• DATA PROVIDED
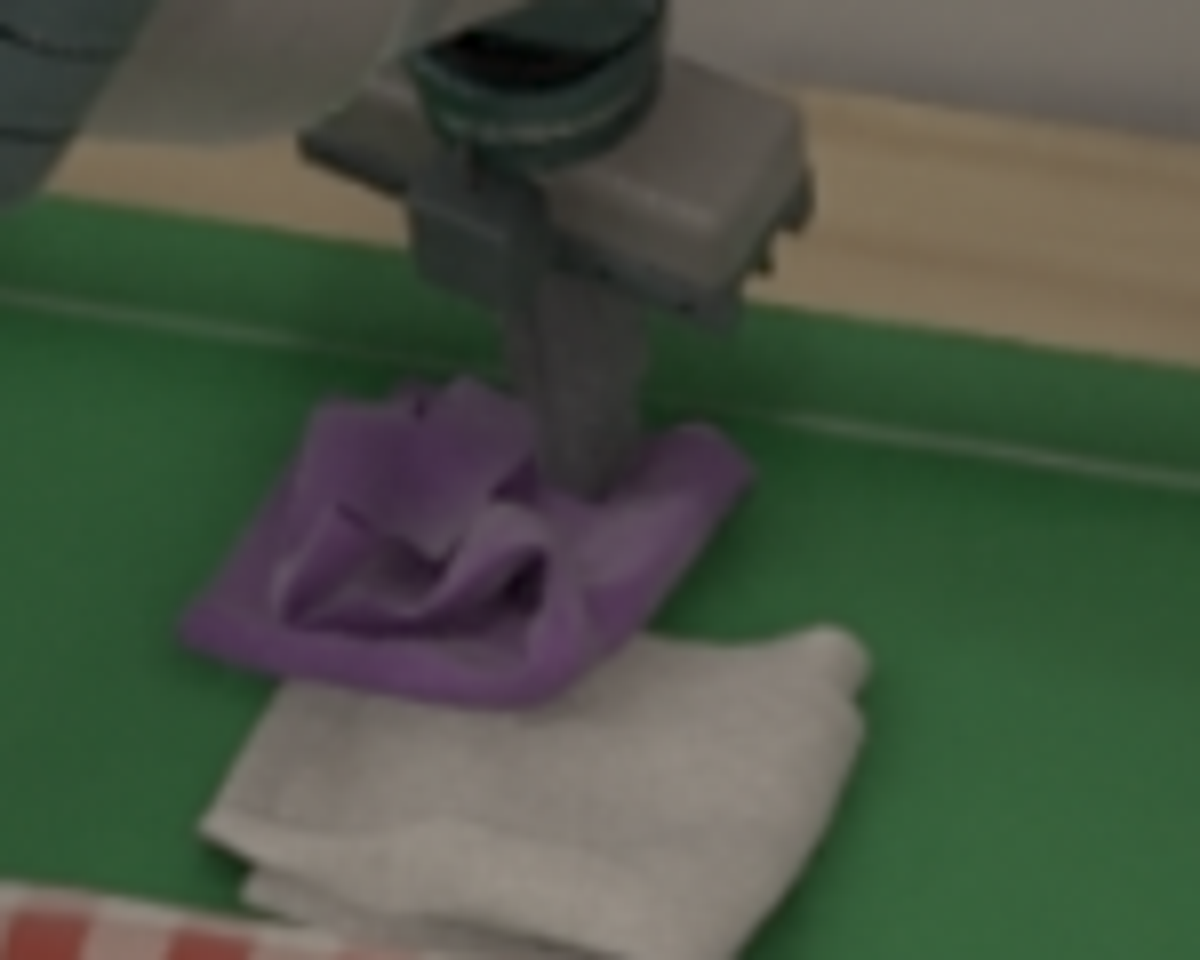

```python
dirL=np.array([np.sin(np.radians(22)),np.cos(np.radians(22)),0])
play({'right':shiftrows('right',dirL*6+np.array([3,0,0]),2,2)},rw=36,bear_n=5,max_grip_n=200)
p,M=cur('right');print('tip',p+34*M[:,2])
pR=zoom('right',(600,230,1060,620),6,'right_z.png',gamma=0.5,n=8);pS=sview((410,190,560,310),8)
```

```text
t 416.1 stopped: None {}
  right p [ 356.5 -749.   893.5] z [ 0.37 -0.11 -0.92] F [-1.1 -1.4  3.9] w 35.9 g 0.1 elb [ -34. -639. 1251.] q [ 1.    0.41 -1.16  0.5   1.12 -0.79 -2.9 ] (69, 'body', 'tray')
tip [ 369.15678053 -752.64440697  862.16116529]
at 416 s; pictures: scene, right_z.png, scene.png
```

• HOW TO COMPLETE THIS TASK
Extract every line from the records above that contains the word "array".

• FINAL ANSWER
dirL=np.array([np.sin(np.radians(22)),np.cos(np.radians(22)),0])
play({'right':shiftrows('right',dirL*6+np.array([3,0,0]),2,2)},rw=36,bear_n=5,max_grip_n=200)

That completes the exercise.